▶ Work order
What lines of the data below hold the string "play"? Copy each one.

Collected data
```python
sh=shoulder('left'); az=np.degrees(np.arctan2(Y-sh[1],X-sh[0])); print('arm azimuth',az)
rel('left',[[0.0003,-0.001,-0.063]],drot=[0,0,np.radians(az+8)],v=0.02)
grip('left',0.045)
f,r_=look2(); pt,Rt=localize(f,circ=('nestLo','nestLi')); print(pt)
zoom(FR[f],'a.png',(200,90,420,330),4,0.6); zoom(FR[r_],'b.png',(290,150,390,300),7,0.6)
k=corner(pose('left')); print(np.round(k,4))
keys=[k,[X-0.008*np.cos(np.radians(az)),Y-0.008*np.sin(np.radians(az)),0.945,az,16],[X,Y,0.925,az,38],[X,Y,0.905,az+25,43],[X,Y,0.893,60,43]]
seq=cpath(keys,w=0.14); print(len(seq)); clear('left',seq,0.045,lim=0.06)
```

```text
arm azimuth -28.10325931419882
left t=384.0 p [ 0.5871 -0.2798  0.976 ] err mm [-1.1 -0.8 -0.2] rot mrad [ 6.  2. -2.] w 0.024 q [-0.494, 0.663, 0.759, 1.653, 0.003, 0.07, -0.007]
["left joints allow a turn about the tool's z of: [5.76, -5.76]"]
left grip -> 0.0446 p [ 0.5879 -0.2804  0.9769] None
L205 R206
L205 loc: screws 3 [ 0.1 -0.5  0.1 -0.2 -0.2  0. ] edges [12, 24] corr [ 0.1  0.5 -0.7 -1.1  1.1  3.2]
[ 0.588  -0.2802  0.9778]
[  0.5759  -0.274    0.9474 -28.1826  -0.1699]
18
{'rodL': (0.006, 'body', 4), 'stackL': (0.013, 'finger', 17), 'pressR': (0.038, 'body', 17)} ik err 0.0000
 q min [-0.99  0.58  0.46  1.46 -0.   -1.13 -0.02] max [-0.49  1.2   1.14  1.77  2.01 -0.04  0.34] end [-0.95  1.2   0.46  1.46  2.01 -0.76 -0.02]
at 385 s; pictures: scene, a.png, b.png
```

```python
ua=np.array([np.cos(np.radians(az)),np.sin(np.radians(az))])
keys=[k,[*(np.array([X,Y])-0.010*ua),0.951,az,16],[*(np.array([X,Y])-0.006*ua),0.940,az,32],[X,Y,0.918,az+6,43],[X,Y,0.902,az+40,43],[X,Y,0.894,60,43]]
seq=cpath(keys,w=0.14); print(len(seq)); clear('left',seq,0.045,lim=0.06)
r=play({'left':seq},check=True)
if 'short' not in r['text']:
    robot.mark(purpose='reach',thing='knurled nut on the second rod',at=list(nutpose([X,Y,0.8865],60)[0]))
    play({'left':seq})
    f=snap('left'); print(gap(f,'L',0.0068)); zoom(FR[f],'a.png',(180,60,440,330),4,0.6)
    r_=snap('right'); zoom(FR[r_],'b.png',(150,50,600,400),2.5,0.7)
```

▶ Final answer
r=play({'left':seq},check=True)
    play({'left':seq})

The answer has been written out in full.